For minimum public shareholding norms to be met by companies, it is important that a harmonised and hassle free investment experience is provided to investors, specifically FPIs.  

It is for this reason that the Finance Minister in her Budget speech proposed to rationalise and streamline the existing Know Your Customer norms for FPIs to make them more investor friendly.

Also, to give impetus to FPI investments in companies, the Budget also proposes to increase the automatic statutory limit for FPI investment in a company from 24 percent (which can currently be increased with approval of shareholders by special majority) to the sectoral foreign investment limit, with an option available with the concerned company to provide a lower threshold.

The government may also consider relaxing sectoral foreign investment caps and conditions further.
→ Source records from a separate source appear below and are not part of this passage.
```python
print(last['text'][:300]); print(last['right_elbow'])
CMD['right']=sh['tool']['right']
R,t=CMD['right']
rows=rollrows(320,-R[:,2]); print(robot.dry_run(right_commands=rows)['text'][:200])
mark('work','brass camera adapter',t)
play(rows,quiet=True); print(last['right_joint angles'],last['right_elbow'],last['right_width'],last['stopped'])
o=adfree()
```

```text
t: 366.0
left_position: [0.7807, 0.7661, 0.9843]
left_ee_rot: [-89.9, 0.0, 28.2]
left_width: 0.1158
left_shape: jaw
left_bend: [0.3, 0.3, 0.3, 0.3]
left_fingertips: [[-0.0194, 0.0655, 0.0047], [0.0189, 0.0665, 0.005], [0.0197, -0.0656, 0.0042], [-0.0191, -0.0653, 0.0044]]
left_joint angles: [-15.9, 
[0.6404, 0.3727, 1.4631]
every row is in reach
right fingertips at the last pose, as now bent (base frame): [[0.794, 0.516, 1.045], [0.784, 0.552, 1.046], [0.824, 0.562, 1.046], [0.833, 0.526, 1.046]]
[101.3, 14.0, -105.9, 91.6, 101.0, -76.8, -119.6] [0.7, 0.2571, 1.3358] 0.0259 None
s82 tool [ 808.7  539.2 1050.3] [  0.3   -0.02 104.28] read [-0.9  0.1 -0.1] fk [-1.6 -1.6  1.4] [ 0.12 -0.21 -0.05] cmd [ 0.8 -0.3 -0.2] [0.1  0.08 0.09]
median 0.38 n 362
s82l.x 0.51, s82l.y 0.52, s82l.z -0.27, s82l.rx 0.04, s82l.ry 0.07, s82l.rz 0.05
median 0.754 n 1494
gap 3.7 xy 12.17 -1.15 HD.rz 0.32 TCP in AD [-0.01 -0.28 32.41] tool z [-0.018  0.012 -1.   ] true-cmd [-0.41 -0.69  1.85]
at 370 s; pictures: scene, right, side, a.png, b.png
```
For instance, banking and insurance are sectors which constitute majority of companies, besides PSUs, in the top 20 MPS non-complaint list in BSE 500, and sectoral thresholds for these may be liberalised.

Implementation of these reforms along with the new MPS requirement is likely to facilitate an increase in foreign investment in companies looking to meet the MPS norms.

Tax Treatment

That said, some thought would also need to be spared by the government on the prevalent tax-related concerns. Due to the proposed increase in surcharge on ‘individuals’ in the income group of Rs 5 crore and above, the effective Long-Term Capital Gains tax and Short-Term Capital Gains tax would be 14.25 percent (from 12 percent) and 21.3 percent (from 18 percent), respectively.

Given their structure of association of persons/trusts, a majority of FPIs fall under this category. Pending clarity from the government, FPIs may not participate to the extent expected in the potential MPS related dilutions.

Accordingly, given the expected large scale impact and implications of the 35 percent MPS norm, it is critical that the government and regulators pay heed to various aspects, ranging from process to incentives, and concerns of all stakeholders, prior to effecting these new norms.

This will ensure that the structural and regulatory amendments achieve the broad objective sought to be achieved by bringing in this change - a deeper public equity market, widely-held shareholding structures and better governance. Or else, form may hurt the substance.

The first part in this series examined the costs of a 35 percent minimum public shareholding norm.

The second part in this series focused on the winners and losers that this process would create.

Cyril Shroff is the managing partner of Cyril Amarchand Mangaldas. Manita Doshi is a partner in Cyril Amarchand Mangaldas’ general corporate, mergers & acquisitions and governance practice.

The views expressed here are those of the authors, and do not necessarily represent the views of BloombergQuint or its editorial team.